- Born: Ashton-under-Lyne, England, United Kingdom
- Citizenship: British
- Education: Liverpool Institute for Performing Arts University of Huddersfield
- Occupations: Model; actress;
- Years active: 2022–present
- Notable work: Ogo Bideshini Abar Proloy Jazz City

= Alexandra Taylor (actress) =

British model and actress

Alexandra Taylor is a British model and actress who appears in Bengali films. She primarily works in the Tollywood film industry. She made her acting debut with the 2022 Bengali film Ogo Bideshini. She is also known for her roles in Bagha Jatin, Babu Shona, Annapurna, and other films.

== Career ==
Taylor began her acting career with the 2022 Bengali film Ogo Bideshini, where she portrayed the character Suzanne. In 2023, she appeared in the film Bagha Jatin, playing Mrs. Kennedy. In the same year, she made her web series debut with Abar Proloy and United Kacche. In 2025, she appeared in the film Babu Shona as Lizel and in Annapurna as Nicole. In 2026, she appeared in the web series Jazz City, portraying the character Pamela.

== Filmography ==

| Year | Film | Role |
| 2022 | Ogo Bideshini | Suzzaine |
| 2023 | Bagha Jatin | Mrs.
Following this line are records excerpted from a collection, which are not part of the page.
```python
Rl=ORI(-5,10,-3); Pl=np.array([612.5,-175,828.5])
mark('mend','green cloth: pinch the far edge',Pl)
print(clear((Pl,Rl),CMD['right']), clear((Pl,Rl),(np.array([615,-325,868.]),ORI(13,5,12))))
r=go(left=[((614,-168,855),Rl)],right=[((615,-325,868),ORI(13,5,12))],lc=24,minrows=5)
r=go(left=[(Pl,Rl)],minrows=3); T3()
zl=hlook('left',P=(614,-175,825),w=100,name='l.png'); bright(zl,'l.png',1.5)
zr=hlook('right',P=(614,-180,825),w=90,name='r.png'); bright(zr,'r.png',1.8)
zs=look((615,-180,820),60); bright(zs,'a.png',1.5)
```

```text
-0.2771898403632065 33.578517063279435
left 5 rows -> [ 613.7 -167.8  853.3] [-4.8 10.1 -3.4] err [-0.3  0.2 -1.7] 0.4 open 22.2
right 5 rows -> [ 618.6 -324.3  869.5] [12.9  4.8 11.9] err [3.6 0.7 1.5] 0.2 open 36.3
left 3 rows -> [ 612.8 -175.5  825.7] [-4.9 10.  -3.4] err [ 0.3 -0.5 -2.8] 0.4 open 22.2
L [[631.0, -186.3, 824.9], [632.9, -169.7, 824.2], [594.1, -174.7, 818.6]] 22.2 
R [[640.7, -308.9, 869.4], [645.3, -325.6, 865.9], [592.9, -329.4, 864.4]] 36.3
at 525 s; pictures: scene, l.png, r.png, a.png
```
Kennedy |
| 2025 | Babu Shona | Lizel |
| Annapurna | Nicole |
| 2026 | Maya Satya Bhram |  |

=== Web series ===

| Year | Title | Role |
| 2023 | Abar Proloy | Britney |
| United Kacche | Christina |
| 2026 | Jazz City | Pamela |

=== Television ===

| Year | Show | Role | Ref. |
|---|---|---|---|
| 2026 | Bigg Boss Bangla season 3 | Contestant |  |

== Award and recognition ==
In 2021, Taylor participated in the Miss England beauty pageant, where she was awarded the title of Miss Tameside 2020/21 and finished in second place.